Mr. Roosevelt had not been long in office before he demonstrated his huge capacity for work and his consummate skill as a politician. He set himself at once to the upbuilding of the Democratic party in the State, outside the City of New York, a field that Mr. Smith, astute politician that he was, had refused to cultivate, preferring to depend upon his huge vote in the cities for successive victories.

Mr. Roosevelt wooed the farmer, backbone of the Republican political strength in the State, by an extensive program for farm relief.

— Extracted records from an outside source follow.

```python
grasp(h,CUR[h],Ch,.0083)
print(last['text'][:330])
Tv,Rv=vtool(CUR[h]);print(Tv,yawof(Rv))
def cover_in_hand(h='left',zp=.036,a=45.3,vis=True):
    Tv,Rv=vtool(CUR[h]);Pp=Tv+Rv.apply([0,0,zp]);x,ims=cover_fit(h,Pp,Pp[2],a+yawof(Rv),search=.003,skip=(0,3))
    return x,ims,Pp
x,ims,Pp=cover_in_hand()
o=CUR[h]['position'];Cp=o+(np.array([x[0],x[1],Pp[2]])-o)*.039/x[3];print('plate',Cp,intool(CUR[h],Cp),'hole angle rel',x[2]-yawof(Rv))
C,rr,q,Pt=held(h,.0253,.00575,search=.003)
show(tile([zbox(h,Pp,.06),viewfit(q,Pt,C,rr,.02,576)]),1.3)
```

He reaped a rich reward in votes when he ran for Governor the second time in 1930, receiving a huge plurality of 725,000 votes, of which almost 175,000 was supplied by voters outside of New York City, an unparalleled feat.

Mr. Roosevelt's greatest triumph during his two terms as Governor undoubtedly was his victory in the long drawn out controversy over water power. In many of the reforms he recommended he was blocked by hostile Legislatures. But a long list of measures to his credit made his service in the Governor's office one of notable achievement, although it left a big hole in the State treasury. His successor, Gov. Herbert H. Lehman, was called upon to wipe out an inherited deficit of more than $100,000,000 when he took office in 1933.

Mr. Roosevelt faced a delicate situation as Governor in connection with disclosures of corruption the New York City government, dominated by Tammany Hall, which were made in the winter of 1931. The Republicans in the Legislature by concurrent resolution created an investigating committee, of which Senator Samuel H. Hofstadter, New York City Republican, became chairman and Samuel Seabury, former judge of the Court of Appeals and an anti-Tammany Democrat, became counsel.

In the face of an insistent clamor for action by reform elements and the press, Mr. Roosevelt for a time remained silent and inactive. But when charges of official dereliction were presented to him against Thomas C. T. Crain, the Tammany-sponsored District Attorney of New York Country, he appointed ex-Judge Seabury to sit as a commissioner, review the evidence and make a report. This did not recommend the removal from office of Mr. Crain, although it censured his administration of the prosecutor's office.
And when as the result of disclosures by the Hofstadter committee a demand was made for the removal of Sheriff Thomas M. Farley, another Tammany office holder, and finally of Mayor James J. Walker, Governor Roosevelt himself sat and heard the evidence, ordering the removal of the Sheriff, while Mayor Walker anticipated an adverse decision from the Governor by resigning his office.